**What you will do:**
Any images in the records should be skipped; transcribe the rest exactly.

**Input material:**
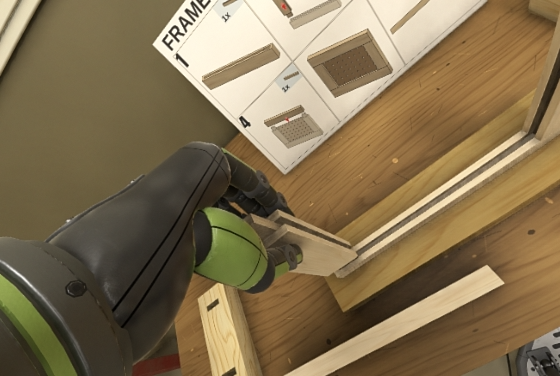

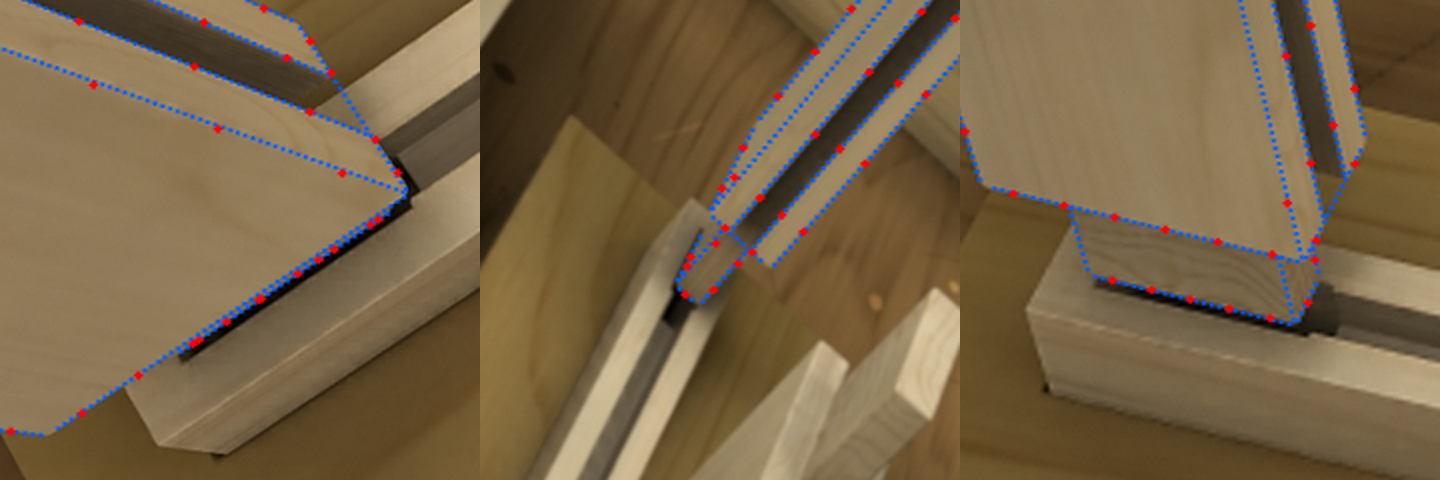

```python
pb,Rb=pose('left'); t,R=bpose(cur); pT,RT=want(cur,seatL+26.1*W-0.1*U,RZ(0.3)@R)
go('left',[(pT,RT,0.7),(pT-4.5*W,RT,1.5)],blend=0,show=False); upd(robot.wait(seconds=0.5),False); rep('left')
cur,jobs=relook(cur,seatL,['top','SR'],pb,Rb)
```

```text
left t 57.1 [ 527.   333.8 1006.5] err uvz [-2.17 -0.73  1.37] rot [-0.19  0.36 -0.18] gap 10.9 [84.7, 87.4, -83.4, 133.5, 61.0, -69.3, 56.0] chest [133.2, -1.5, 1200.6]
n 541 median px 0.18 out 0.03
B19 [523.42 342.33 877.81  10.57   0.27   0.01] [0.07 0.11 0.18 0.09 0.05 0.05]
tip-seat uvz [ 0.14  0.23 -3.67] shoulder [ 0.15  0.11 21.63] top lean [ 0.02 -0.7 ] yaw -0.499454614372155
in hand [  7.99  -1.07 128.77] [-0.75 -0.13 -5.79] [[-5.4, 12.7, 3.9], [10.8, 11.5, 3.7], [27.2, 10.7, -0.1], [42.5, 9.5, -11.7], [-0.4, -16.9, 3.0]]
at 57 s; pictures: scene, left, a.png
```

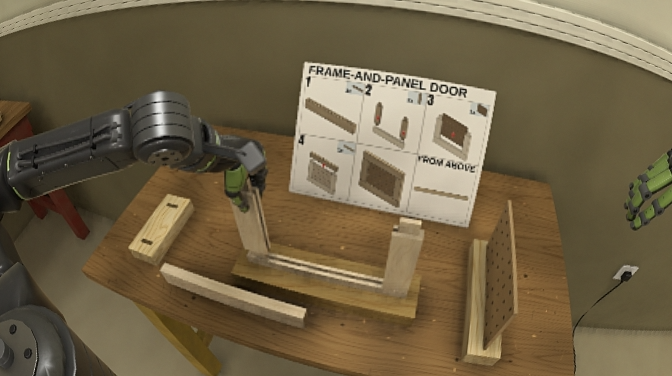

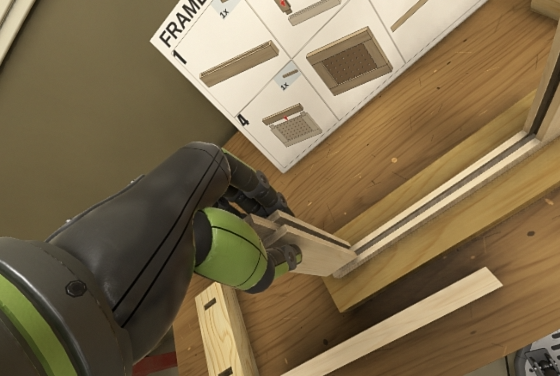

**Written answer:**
```python
pb,Rb=pose('left'); t,R=bpose(cur); pT,RT=want(cur,seatL+26.1*W-0.1*U,RZ(0.3)@R)
go('left',[(pT,RT,0.7),(pT-4.5*W,RT,1.5)],blend=0,show=False); upd(robot.wait(seconds=0.5),False); rep('left')
cur,jobs=relook(cur,seatL,['top','SR'],pb,Rb)
```

```text
left t 57.1 [ 527.   333.8 1006.5] err uvz [-2.17 -0.73  1.37] rot [-0.19  0.36 -0.18] gap 10.9 [84.7, 87.4, -83.4, 133.5, 61.0, -69.3, 56.0] chest [133.2, -1.5, 1200.6]
n 541 median px 0.18 out 0.03
B19 [523.42 342.33 877.81  10.57   0.27   0.01] [0.07 0.11 0.18 0.09 0.05 0.05]
tip-seat uvz [ 0.14  0.23 -3.67] shoulder [ 0.15  0.11 21.63] top lean [ 0.02 -0.7 ] yaw -0.499454614372155
in hand [  7.99  -1.07 128.77] [-0.75 -0.13 -5.79] [[-5.4, 12.7, 3.9], [10.8, 11.5, 3.7], [27.2, 10.7, -0.1], [42.5, 9.5, -11.7], [-0.4, -16.9, 3.0]]
at 57 s; pictures: scene, left, a.png
```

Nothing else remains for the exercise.